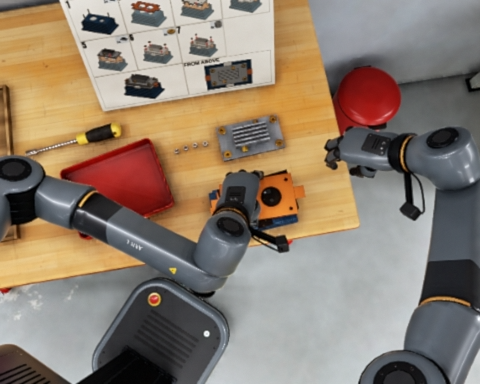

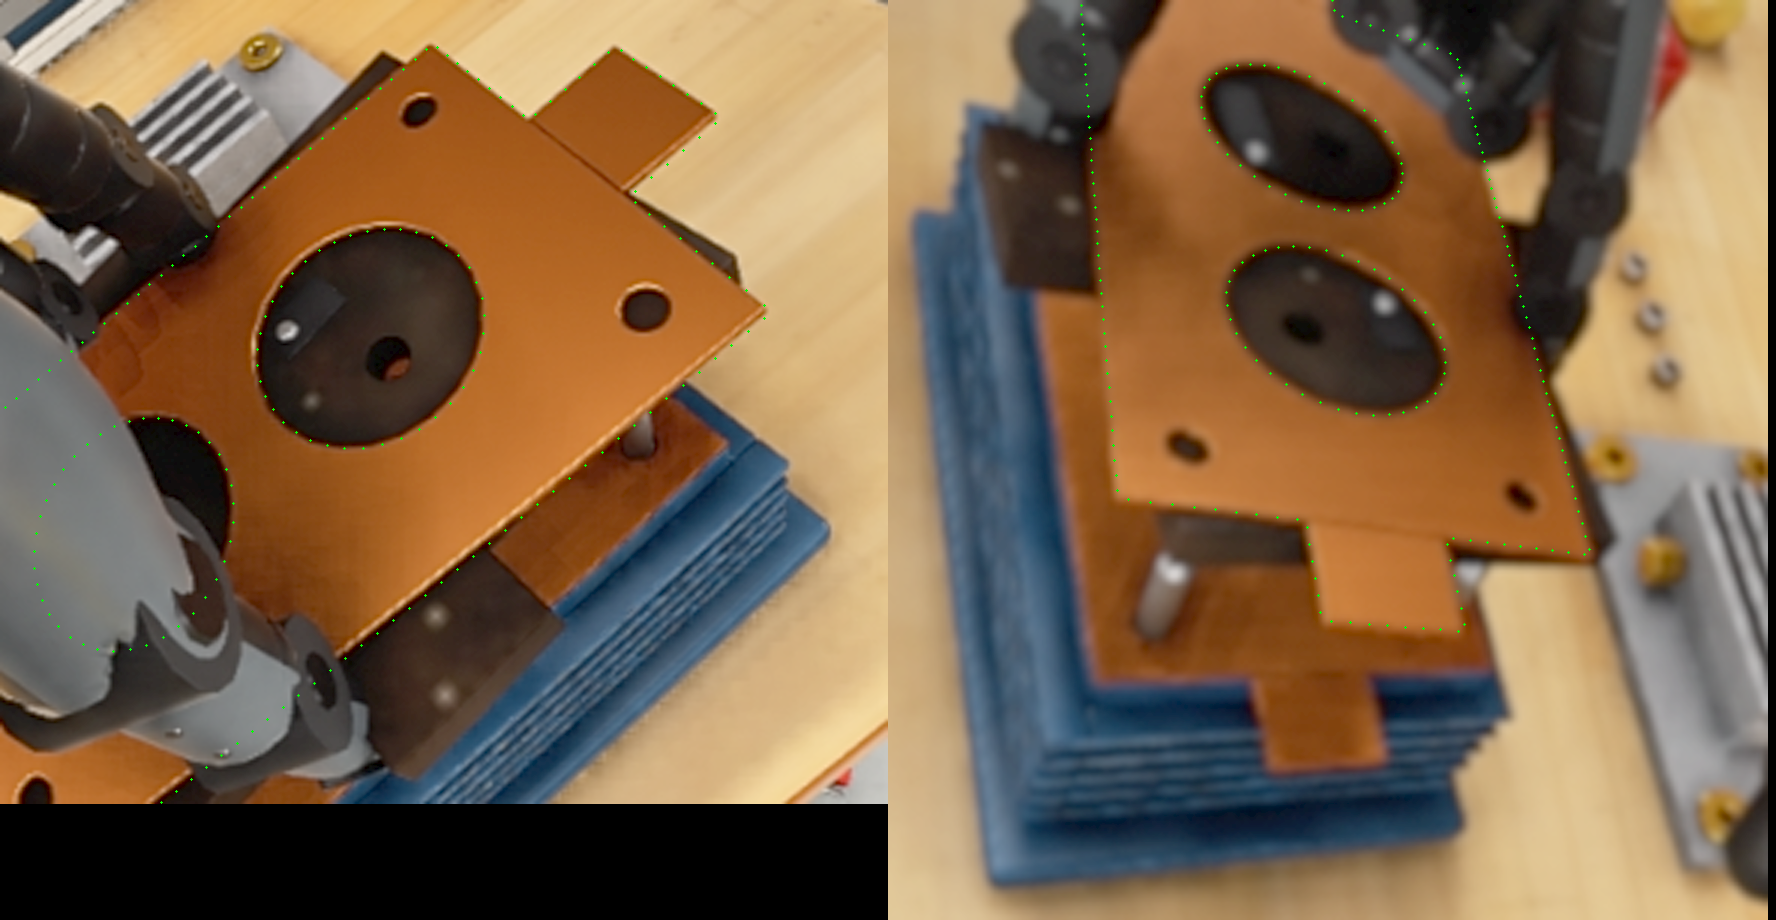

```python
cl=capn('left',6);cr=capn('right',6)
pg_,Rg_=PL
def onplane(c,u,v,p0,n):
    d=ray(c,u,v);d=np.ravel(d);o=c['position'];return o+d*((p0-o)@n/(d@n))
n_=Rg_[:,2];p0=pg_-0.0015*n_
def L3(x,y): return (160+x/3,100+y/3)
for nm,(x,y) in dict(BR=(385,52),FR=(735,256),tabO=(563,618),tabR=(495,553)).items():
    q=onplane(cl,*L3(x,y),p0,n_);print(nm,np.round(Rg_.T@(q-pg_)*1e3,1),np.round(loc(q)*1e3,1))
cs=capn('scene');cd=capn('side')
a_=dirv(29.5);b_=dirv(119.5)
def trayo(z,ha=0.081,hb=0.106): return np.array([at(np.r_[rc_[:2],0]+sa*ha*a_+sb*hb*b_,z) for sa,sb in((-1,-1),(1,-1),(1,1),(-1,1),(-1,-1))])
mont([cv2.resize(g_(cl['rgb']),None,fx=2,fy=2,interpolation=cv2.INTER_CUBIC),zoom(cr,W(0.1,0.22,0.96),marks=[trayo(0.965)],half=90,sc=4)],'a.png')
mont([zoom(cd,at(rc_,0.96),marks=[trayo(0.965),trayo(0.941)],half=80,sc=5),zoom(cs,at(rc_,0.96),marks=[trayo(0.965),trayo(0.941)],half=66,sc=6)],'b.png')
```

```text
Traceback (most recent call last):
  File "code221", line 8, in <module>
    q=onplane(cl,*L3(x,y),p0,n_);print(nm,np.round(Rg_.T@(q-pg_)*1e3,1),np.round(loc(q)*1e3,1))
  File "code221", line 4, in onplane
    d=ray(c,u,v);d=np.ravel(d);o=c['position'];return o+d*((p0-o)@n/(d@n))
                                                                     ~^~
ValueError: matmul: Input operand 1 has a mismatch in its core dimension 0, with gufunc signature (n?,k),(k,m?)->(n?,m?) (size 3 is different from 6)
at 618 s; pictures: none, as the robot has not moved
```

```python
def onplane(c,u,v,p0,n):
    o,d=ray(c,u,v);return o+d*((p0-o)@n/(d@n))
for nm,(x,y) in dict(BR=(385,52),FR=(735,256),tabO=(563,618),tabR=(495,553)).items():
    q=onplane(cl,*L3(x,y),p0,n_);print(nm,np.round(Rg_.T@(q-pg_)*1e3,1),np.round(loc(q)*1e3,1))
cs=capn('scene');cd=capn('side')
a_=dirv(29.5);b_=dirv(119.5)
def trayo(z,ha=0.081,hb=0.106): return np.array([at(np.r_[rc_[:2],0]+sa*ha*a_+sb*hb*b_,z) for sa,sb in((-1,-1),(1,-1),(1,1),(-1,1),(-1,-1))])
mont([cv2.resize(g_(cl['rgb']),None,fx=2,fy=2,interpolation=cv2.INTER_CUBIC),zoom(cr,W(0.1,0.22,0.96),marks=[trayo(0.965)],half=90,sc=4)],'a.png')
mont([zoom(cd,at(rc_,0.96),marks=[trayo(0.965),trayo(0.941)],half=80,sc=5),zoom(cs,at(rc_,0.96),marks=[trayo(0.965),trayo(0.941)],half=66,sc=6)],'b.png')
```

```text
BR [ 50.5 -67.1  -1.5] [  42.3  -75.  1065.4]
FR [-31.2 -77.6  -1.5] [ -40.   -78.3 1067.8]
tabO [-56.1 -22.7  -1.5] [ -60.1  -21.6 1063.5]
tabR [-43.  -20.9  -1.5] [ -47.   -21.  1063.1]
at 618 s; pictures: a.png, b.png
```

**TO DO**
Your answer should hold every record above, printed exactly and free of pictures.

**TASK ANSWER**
```python
cl=capn('left',6);cr=capn('right',6)
pg_,Rg_=PL
def onplane(c,u,v,p0,n):
    d=ray(c,u,v);d=np.ravel(d);o=c['position'];return o+d*((p0-o)@n/(d@n))
n_=Rg_[:,2];p0=pg_-0.0015*n_
def L3(x,y): return (160+x/3,100+y/3)
for nm,(x,y) in dict(BR=(385,52),FR=(735,256),tabO=(563,618),tabR=(495,553)).items():
    q=onplane(cl,*L3(x,y),p0,n_);print(nm,np.round(Rg_.T@(q-pg_)*1e3,1),np.round(loc(q)*1e3,1))
cs=capn('scene');cd=capn('side')
a_=dirv(29.5);b_=dirv(119.5)
def trayo(z,ha=0.081,hb=0.106): return np.array([at(np.r_[rc_[:2],0]+sa*ha*a_+sb*hb*b_,z) for sa,sb in((-1,-1),(1,-1),(1,1),(-1,1),(-1,-1))])
mont([cv2.resize(g_(cl['rgb']),None,fx=2,fy=2,interpolation=cv2.INTER_CUBIC),zoom(cr,W(0.1,0.22,0.96),marks=[trayo(0.965)],half=90,sc=4)],'a.png')
mont([zoom(cd,at(rc_,0.96),marks=[trayo(0.965),trayo(0.941)],half=80,sc=5),zoom(cs,at(rc_,0.96),marks=[trayo(0.965),trayo(0.941)],half=66,sc=6)],'b.png')
```

```text
Traceback (most recent call last):
  File "code221", line 8, in <module>
    q=onplane(cl,*L3(x,y),p0,n_);print(nm,np.round(Rg_.T@(q-pg_)*1e3,1),np.round(loc(q)*1e3,1))
  File "code221", line 4, in onplane
    d=ray(c,u,v);d=np.ravel(d);o=c['position'];return o+d*((p0-o)@n/(d@n))
                                                                     ~^~
ValueError: matmul: Input operand 1 has a mismatch in its core dimension 0, with gufunc signature (n?,k),(k,m?)->(n?,m?) (size 3 is different from 6)
at 618 s; pictures: none, as the robot has not moved
```

```python
def onplane(c,u,v,p0,n):
    o,d=ray(c,u,v);return o+d*((p0-o)@n/(d@n))
for nm,(x,y) in dict(BR=(385,52),FR=(735,256),tabO=(563,618),tabR=(495,553)).items():
    q=onplane(cl,*L3(x,y),p0,n_);print(nm,np.round(Rg_.T@(q-pg_)*1e3,1),np.round(loc(q)*1e3,1))
cs=capn('scene');cd=capn('side')
a_=dirv(29.5);b_=dirv(119.5)
def trayo(z,ha=0.081,hb=0.106): return np.array([at(np.r_[rc_[:2],0]+sa*ha*a_+sb*hb*b_,z) for sa,sb in((-1,-1),(1,-1),(1,1),(-1,1),(-1,-1))])
mont([cv2.resize(g_(cl['rgb']),None,fx=2,fy=2,interpolation=cv2.INTER_CUBIC),zoom(cr,W(0.1,0.22,0.96),marks=[trayo(0.965)],half=90,sc=4)],'a.png')
mont([zoom(cd,at(rc_,0.96),marks=[trayo(0.965),trayo(0.941)],half=80,sc=5),zoom(cs,at(rc_,0.96),marks=[trayo(0.965),trayo(0.941)],half=66,sc=6)],'b.png')
```

```text
BR [ 50.5 -67.1  -1.5] [  42.3  -75.  1065.4]
FR [-31.2 -77.6  -1.5] [ -40.   -78.3 1067.8]
tabO [-56.1 -22.7  -1.5] [ -60.1  -21.6 1063.5]
tabR [-43.  -20.9  -1.5] [ -47.   -21.  1063.1]
at 618 s; pictures: a.png, b.png
```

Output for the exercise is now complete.